Er erhob sich wortlos aus den Decken und nahm mich in die Arme. Er hielt mich so fest, daß ich kaum atmen konnte.
Er war furchtbar dünn; ich konnte seine Rippen einzeln spüren. Doch nicht unterernährt; er stank, doch es waren die normalen Gerüche nach Schmutz und abgestandenem Schweiß, nicht die hefeartige Ausdünstung eines Verhungernden.
»Roger, geht’s dir gut?« Er ließ mich los, und ich betrachtete ihn von oben bis unten auf der Suche nach Anzeichen einer Verletzung.
»Ja«, sagte er. Seine Stimme war heiser vom Schlaf und seinen Emotionen. »Brianna? Geht’s ihr gut?«
»Bestens«, versicherte ich ihm. »Was ist mit deinem Fuß passiert?« Er trug nur ein zerlumptes Hemd und einen fleckigen Lappen, den er um den einen Fuß gewickelt hatte.
»Ein Riß. Nichts. Wo ist sie?« Er klammerte sich ungeduldig an meinen Arm.
»An einem Ort namens River Run, bei ihrer Großtante. Hat Jamie es dir nicht gesagt? Sie ist -«
Ich wurde unterbrochen, weil Jamie meinen anderen Arm ergriff.
»Alles in Ordnung, Sassenach?«
»Ja, natürlich ist - mein Gott, was ist denn mit dir passiert?« Jamies Anblick lenkte meine Aufmerksamkeit für den Augenblick von Roger ab. Es war nicht die häßliche Quetschung an seiner Schläfe oder das getrocknete Blut auf seinem Hemd, das mir auffiel, sondern die unnatürliche Weise, wie er seinen rechten Arm hielt.
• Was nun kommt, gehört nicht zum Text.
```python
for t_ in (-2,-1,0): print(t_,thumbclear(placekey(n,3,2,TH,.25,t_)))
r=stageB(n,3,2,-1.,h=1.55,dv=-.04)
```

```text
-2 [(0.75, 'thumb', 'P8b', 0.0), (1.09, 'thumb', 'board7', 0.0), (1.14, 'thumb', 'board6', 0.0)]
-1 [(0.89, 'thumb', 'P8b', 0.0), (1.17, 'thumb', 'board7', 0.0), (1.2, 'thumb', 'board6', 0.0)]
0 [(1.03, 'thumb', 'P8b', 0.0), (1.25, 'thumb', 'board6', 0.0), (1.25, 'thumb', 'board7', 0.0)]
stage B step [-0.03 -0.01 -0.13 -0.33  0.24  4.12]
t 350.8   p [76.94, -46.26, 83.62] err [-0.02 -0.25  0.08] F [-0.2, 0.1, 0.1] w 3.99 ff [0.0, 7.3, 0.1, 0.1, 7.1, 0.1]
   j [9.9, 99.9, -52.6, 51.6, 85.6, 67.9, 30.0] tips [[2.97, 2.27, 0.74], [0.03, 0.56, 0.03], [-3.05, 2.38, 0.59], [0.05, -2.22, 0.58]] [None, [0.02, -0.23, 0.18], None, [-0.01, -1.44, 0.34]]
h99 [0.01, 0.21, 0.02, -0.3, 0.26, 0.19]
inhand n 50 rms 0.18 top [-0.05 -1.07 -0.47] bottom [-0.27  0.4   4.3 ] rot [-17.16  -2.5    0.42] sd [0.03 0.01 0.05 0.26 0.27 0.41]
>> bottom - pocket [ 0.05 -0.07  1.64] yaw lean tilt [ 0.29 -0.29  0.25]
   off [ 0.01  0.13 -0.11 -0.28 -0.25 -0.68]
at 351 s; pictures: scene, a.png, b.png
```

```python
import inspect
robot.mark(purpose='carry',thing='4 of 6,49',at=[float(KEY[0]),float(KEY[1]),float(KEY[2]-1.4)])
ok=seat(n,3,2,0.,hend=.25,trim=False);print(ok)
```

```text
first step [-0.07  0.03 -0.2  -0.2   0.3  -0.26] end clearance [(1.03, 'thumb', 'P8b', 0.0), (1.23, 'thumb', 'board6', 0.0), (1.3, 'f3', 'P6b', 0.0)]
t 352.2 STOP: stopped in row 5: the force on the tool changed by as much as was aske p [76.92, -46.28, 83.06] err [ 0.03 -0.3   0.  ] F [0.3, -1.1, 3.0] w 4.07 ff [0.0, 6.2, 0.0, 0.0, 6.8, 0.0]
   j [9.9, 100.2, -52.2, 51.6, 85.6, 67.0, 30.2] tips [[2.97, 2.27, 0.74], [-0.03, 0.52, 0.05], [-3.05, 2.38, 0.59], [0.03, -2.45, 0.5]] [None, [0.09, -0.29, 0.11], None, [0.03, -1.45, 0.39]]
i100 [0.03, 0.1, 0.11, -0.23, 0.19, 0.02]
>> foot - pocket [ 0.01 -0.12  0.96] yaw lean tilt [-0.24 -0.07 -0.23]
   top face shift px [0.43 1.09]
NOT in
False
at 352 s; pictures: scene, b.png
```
»Möglicherweise ist mein Arm gebrochen«, sagte er. »Tut ziemlich weh. Kannst du dich darum kümmern?«
Er drehte sich um und schritt davon, ohne eine Antwort abzuwarten. Er setzte sich schwerfällig neben das zerbrochene Bettgestell. Ich drückte Roger kurz und ging hinter ihm her, während ich mich fragte, was zum Teufel… Jamie würde nicht einmal dann vor Roger Wakefield zugeben, daß er Schmerzen hatte, wenn ihm der nackte Knochen zersplittert aus der Haut ragte.
»Was hast du denn vor?« brummte ich und kniete mich neben ihn. Ich befühlte den Arm vorsichtig durch das Hemd - keine komplizierten Brüche. Ich rollte es sorgsam auf, um es mir genauer anzusehen.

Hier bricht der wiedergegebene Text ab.